We found components of the signature in the labs (white blood cell count), vital signs (BP), and from the bedside monitor (every-2-second respiratory rate, variability of the SpO₂). We affirmed the importance of continuous cardiorespiratory monitoring data in discovering dynamic signatures of illness (38–40) excluding it reduced the AUC by 12%. This finding underscores the importance of using all available sources of information in bedside predictive analytics monitoring (41).

Individual chart review proved to be of great importance in defining the signature of illness.
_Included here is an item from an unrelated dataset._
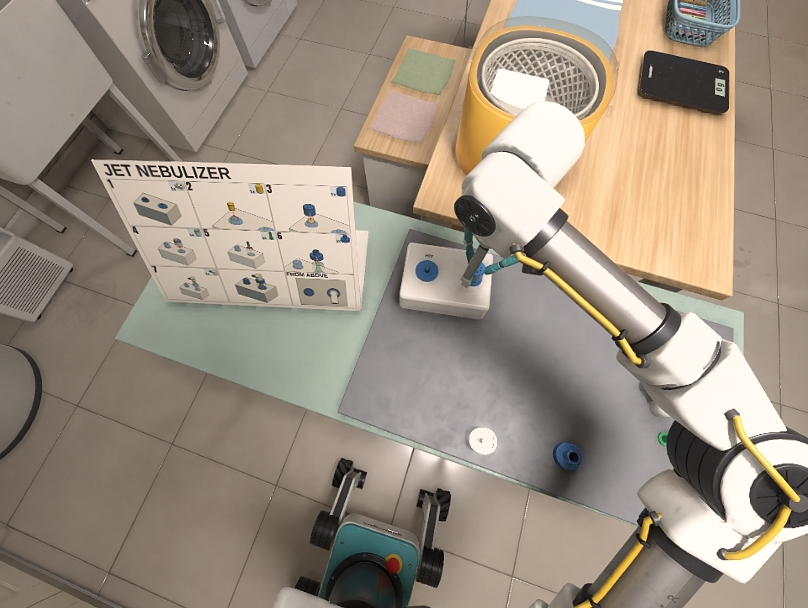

When we used a computable phenotype, we found cases in 852 more patient admissions, but the statistical models returned poorer performance with a 29% reduction in AUC. Like sepsis, the gold standard for case identification for model training is individual chart review (42).

Our study has several limitations including the single-center observational nature. Our model was constructed using data from a mixed cardiac/medical-surgical PICU, limiting its applicability broadly to all PICUs and patient populations. We were limited to the time of the intubation, rather than the time the clinical decision to intubate was made, to define the event. We were also limited by the indication(s) for intubation (e.g., respiratory failure, hemodynamic instability) as recorded in the NEAR4KIDS database. To our knowledge, the inter-rater reliability for establishing intubation indication(s) for the NEAR4KIDS database has not been evaluated. The small number of admissions from teenagers, and the low rate of unplanned intubation in that age range, limits the ability to capture a complete signature of illness. Physiological monitoring data included epochs with artifact due to, for example, physical therapy or suctioning. We also did not control for the impact of routine medications, such as sedatives and vasoactives, or non-invasive respiratory support on physiology. We acknowledge that these factors contribute to the complex and nuanced clinical scenarios in the PICU, and that results of a predictive model are to be taken into consideration with many other factors.
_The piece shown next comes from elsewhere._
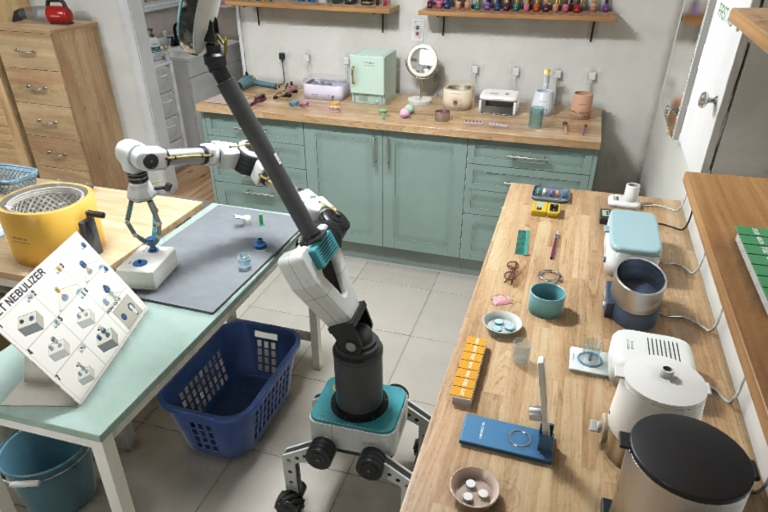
Additionally, we were limited to the time of the intubation, rather than the time the clinical decision to intubate was made, to define the event. Several factors may influence the timing of the clinical decision to intubate. While one patient may demonstrate clinical decompensation over a period of hours and another may experience an acute catastrophic event, we were encouraged by the observation of improved AUC at four hours prior to the event. Next steps include external validation of our models and evaluation through prospective integration into clinical care.
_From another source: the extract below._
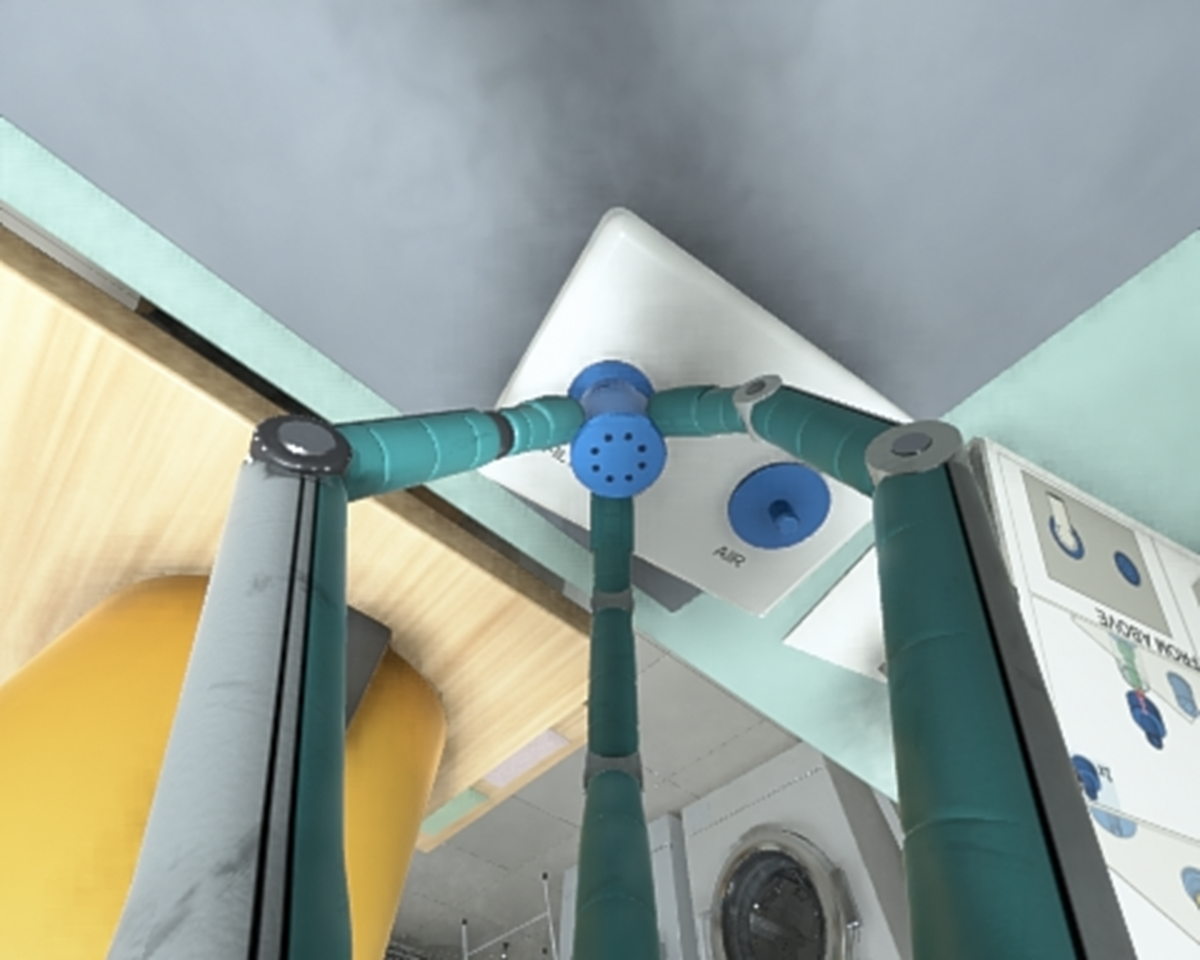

We have studied physiological and biochemical dynamics leading up to the event of unplanned intubation in a PICU. We observed that patients who experienced unplanned intubation were younger, more likely to have a co-morbid condition, and more likely to have undergone cardiac surgery. In addition, we identified different signatures of illness for medical, cardiac surgical, and non-cardiac surgical patients. While all this information is already incorporated into clinical practice by PICU teams, using predictive analytics prospectively to accurately estimate risk based on high-dimensional physiological signatures can support clinical decision making, direct new approaches for continuous monitoring in the PICU, and improve patient outcomes.